The state budget the General Assembly approved in June sets priorities. The budget calls for spending $15.8 billion on education over the next biennium and it boosts per-pupil spending by 6.6 percent over the next two fiscal years. The budget, however, was in preparation months before Achieve issued its report, so the next biennial budget will be far more indicative of the reports influence on the state's leaders. A look at the current budget does, however, help to examine current state education spending related to two critical Achieve recommendations: 1) providing an educational choice through charter schools for children and families trapped in failing district schools and 2) getting students ready for college.

The Governor's initial budget proposal-counter to the Achieve recommendations which advocated for controlled growth of charters-would have put an iron-clad moratorium on the state's charter school program, cut funding for the schools, and created new and costly regulatory barriers for these schools of choice. The budget ultimately signed into law, however, does allow students access to charter schools but it does not allow the program to expand beyond it current geographic limitations (in the most troubled school districts). The budget also puts additional accountability requirements on charters.

Far more of the budget involves funding for student achievement, which is at the core of the Achieve recommendations. Achieve noted that the best school systems challenge children academically and test them rigorously. Ohio must go far beyond what it has achieved in the last decade by aligning elementary and secondary school skills with what colleges, universities, and the modern workplace expect of recent high school graduates. Achieve calls for statewide examinations in core subjects to replace local examinations, eventually leading to the elimination of the state graduation test.

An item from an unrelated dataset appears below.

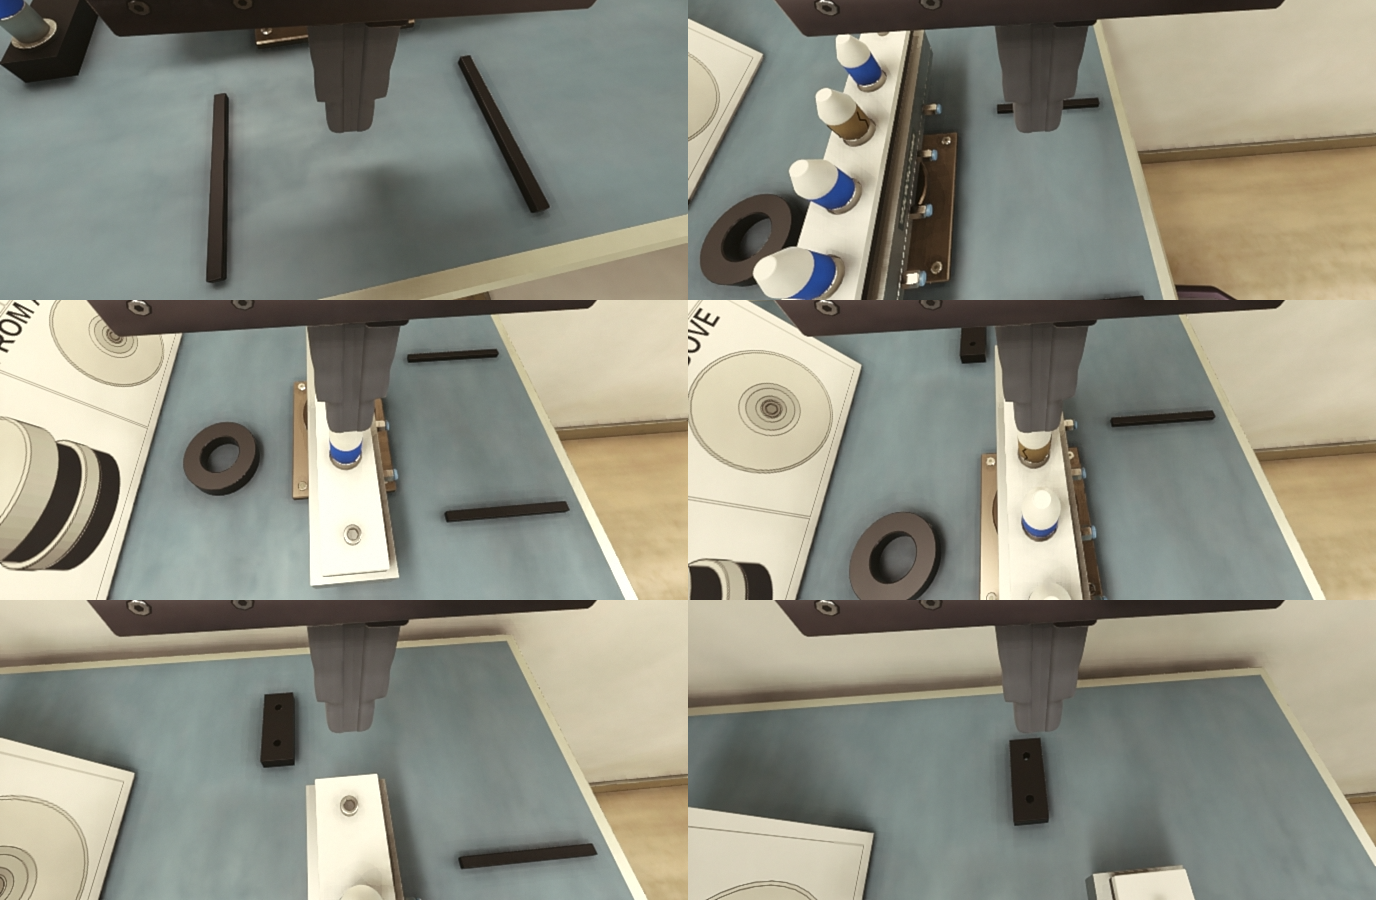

Lawmakers rescinded a Senate proposal that the state education department designate on future school report cards which district and charter schools offer high school students all components of the Ohio Core Curriculum. The budget also rescinded a Senate requirement that all students complete two semesters of fine arts between the seventh grade and high school graduation.

The budget allocates state money to provide intervention to help struggling African-American males graduate from high school. It provides $20 million over two years to help create up to five new STEM science and technology schools. There's also state money for summer institute training of 150 English, social studies, and foreign language teachers and 600 science and math teachers.

But, if the Achieve report and the efforts of other countries and states is the benchmark, these efforts only scratch the surface. The next state budget will begin to show how high the General Assembly is prepared to aim. The question is whether Ohio's schools will be up to the task of producing the creative class needed to imagine new products and innovations in the future as well as the scientists, engineers, and technicians to cast those ideas into reality.